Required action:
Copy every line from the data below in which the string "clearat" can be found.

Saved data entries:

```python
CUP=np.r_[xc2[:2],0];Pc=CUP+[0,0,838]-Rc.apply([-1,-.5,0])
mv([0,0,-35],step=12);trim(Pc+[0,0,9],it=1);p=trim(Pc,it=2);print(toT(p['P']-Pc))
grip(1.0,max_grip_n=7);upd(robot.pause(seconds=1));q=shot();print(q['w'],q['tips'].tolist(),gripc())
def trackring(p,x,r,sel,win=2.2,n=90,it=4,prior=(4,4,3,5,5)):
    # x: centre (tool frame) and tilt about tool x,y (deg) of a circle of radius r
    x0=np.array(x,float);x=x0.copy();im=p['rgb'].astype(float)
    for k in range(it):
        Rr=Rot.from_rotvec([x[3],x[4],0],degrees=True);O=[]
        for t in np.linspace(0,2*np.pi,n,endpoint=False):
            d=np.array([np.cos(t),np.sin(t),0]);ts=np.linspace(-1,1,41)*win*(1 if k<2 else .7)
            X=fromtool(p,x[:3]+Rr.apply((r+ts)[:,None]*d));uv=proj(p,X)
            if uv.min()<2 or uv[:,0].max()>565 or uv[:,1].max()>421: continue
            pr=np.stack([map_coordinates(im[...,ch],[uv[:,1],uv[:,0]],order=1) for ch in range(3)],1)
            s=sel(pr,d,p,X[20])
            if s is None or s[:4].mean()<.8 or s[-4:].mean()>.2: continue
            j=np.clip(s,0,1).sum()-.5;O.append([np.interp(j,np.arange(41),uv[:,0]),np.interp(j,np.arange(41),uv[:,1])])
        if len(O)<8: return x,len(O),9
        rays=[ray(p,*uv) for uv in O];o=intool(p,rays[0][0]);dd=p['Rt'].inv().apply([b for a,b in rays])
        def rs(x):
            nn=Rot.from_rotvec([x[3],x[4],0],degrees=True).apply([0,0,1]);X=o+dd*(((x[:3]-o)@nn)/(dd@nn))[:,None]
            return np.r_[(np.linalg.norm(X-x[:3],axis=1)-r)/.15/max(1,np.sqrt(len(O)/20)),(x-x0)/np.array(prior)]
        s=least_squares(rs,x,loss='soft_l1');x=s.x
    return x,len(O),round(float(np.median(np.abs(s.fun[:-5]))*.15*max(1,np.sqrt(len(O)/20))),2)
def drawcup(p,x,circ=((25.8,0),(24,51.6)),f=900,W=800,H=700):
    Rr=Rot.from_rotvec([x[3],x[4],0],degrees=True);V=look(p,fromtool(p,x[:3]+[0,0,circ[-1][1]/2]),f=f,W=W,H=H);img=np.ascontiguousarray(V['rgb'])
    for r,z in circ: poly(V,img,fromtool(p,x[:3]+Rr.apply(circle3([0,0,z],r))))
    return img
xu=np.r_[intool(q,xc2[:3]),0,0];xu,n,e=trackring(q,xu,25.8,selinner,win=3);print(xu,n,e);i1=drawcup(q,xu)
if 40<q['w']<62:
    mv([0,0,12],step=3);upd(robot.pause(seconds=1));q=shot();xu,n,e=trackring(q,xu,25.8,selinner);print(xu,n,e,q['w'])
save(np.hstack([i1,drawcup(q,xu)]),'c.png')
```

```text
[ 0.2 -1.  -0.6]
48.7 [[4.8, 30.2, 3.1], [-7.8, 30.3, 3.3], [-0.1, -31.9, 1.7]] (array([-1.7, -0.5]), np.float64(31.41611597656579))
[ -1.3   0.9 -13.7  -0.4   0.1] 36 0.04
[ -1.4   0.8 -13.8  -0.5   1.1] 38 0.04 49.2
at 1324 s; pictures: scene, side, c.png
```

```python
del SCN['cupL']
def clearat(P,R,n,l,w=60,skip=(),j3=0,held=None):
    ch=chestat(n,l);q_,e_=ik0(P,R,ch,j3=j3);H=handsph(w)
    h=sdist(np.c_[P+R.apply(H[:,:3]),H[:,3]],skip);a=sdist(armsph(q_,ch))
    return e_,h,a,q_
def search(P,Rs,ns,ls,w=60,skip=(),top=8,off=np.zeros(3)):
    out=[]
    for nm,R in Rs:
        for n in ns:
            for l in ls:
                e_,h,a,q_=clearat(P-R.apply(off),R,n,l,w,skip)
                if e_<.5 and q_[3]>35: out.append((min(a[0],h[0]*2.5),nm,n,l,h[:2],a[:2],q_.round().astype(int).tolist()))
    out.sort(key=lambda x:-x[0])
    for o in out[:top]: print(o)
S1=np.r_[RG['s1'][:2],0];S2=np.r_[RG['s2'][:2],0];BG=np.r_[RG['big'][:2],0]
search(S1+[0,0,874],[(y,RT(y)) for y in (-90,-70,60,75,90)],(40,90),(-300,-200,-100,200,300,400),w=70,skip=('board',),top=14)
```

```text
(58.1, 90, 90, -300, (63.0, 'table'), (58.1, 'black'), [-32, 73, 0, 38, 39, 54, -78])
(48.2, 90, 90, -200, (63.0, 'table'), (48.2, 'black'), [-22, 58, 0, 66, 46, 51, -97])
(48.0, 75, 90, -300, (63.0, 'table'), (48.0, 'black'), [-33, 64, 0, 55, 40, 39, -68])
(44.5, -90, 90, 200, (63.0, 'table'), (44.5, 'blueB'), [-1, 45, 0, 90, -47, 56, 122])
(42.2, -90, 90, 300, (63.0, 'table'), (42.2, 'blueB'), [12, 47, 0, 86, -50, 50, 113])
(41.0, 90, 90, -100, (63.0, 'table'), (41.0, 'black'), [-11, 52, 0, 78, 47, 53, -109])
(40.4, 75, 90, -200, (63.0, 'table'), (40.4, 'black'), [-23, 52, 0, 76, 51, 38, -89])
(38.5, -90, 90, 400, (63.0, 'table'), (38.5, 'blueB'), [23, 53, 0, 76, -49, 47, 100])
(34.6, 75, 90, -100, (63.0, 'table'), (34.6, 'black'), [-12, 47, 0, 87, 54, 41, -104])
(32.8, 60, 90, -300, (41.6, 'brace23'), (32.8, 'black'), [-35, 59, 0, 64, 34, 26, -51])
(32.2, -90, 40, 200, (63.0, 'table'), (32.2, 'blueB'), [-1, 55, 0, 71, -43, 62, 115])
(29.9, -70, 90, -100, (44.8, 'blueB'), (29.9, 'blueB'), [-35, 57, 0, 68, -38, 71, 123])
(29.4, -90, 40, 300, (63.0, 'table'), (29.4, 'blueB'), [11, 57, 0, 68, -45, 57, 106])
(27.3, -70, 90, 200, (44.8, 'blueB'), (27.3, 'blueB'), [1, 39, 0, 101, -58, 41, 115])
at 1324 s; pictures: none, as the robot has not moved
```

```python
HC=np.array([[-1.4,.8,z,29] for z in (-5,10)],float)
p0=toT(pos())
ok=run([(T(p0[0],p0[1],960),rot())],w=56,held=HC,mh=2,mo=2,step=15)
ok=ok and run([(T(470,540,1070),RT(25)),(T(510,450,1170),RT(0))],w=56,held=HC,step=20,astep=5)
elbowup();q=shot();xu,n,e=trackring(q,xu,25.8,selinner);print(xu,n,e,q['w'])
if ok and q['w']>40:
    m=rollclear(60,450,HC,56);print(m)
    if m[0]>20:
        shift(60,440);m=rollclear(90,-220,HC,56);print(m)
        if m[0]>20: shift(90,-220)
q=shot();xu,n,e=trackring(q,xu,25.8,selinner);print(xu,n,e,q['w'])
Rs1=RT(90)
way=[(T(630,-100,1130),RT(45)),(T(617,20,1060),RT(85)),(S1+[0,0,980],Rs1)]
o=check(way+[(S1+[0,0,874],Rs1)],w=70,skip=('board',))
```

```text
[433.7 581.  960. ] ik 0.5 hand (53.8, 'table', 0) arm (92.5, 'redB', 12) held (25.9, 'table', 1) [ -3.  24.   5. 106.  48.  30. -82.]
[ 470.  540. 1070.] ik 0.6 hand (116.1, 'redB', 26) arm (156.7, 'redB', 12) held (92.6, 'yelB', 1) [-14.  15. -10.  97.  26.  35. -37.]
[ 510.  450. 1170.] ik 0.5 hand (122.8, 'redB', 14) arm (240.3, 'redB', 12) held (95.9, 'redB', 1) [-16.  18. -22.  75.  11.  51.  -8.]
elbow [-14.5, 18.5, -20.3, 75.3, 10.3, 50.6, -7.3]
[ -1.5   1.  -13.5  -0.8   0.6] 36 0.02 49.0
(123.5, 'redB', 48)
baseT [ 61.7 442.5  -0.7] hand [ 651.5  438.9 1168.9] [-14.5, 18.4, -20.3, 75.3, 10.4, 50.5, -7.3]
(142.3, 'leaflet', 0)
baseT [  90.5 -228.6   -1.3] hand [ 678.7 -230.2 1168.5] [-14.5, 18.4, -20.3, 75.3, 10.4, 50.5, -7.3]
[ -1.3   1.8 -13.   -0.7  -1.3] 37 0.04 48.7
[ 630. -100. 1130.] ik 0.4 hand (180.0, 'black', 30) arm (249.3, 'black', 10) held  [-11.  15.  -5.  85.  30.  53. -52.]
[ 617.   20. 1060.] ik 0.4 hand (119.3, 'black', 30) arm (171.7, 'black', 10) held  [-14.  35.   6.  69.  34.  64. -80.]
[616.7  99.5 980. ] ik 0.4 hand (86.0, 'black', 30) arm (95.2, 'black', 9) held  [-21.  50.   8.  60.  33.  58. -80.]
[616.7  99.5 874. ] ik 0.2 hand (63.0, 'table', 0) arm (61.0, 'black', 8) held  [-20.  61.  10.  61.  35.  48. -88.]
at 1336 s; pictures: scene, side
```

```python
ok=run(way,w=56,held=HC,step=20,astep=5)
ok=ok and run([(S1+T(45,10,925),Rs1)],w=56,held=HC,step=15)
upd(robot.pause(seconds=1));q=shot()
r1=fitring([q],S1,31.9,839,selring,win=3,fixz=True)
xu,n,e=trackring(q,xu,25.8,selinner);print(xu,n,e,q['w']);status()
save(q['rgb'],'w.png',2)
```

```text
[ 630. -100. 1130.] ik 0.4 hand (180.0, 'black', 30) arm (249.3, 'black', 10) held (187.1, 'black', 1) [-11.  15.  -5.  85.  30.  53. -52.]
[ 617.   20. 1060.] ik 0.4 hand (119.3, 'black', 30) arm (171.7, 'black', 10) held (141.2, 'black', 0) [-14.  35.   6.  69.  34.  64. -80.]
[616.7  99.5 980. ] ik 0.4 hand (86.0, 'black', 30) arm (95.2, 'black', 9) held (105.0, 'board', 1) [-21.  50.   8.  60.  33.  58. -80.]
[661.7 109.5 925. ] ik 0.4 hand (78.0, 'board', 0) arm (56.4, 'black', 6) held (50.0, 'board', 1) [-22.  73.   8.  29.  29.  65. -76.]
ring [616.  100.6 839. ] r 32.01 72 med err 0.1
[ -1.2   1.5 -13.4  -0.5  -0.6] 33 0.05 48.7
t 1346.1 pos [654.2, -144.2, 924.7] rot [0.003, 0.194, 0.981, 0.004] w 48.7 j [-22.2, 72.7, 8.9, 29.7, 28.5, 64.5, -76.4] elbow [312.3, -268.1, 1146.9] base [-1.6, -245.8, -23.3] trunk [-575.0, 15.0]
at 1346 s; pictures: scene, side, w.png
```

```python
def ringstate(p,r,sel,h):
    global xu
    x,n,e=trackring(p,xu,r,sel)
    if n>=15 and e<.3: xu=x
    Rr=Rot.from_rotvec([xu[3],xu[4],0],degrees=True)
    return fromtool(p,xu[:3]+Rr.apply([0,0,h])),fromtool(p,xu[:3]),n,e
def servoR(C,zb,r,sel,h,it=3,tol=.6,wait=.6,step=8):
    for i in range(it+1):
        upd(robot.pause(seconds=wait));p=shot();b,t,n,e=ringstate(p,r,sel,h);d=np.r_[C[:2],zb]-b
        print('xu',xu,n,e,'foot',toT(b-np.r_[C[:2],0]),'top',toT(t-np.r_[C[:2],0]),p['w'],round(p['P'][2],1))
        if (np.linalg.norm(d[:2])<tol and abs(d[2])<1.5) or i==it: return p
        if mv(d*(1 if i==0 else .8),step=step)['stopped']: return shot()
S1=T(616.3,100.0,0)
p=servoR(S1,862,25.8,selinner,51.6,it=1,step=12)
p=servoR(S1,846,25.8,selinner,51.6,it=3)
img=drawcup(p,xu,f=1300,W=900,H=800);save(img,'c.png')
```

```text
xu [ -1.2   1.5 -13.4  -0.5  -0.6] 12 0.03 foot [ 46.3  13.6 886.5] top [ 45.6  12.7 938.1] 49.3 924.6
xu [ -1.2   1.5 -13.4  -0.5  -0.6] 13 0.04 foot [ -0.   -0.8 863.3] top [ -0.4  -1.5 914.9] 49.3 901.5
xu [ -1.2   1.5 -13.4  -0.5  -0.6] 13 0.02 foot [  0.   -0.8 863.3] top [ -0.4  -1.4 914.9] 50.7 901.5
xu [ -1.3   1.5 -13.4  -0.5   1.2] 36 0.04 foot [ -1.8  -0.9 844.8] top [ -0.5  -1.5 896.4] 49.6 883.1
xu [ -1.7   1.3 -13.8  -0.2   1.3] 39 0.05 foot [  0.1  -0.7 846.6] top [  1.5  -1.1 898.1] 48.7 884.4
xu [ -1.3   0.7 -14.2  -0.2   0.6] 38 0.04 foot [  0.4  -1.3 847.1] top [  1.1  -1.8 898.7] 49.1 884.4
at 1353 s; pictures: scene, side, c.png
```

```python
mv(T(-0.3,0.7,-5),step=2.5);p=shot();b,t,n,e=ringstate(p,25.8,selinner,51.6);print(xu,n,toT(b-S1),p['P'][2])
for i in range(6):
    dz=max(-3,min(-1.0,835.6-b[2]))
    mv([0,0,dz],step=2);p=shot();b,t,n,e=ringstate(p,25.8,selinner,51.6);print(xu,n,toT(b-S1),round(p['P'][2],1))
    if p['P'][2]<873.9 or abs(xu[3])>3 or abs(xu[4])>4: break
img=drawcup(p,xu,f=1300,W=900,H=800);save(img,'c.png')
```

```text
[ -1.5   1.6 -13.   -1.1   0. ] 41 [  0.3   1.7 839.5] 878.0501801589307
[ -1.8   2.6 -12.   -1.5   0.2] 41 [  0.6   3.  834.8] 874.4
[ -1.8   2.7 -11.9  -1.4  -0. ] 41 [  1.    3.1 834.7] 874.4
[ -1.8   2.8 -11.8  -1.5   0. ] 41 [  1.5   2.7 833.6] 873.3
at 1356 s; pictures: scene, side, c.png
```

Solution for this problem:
def clearat(P,R,n,l,w=60,skip=(),j3=0,held=None):
                e_,h,a,q_=clearat(P-R.apply(off),R,n,l,w,skip)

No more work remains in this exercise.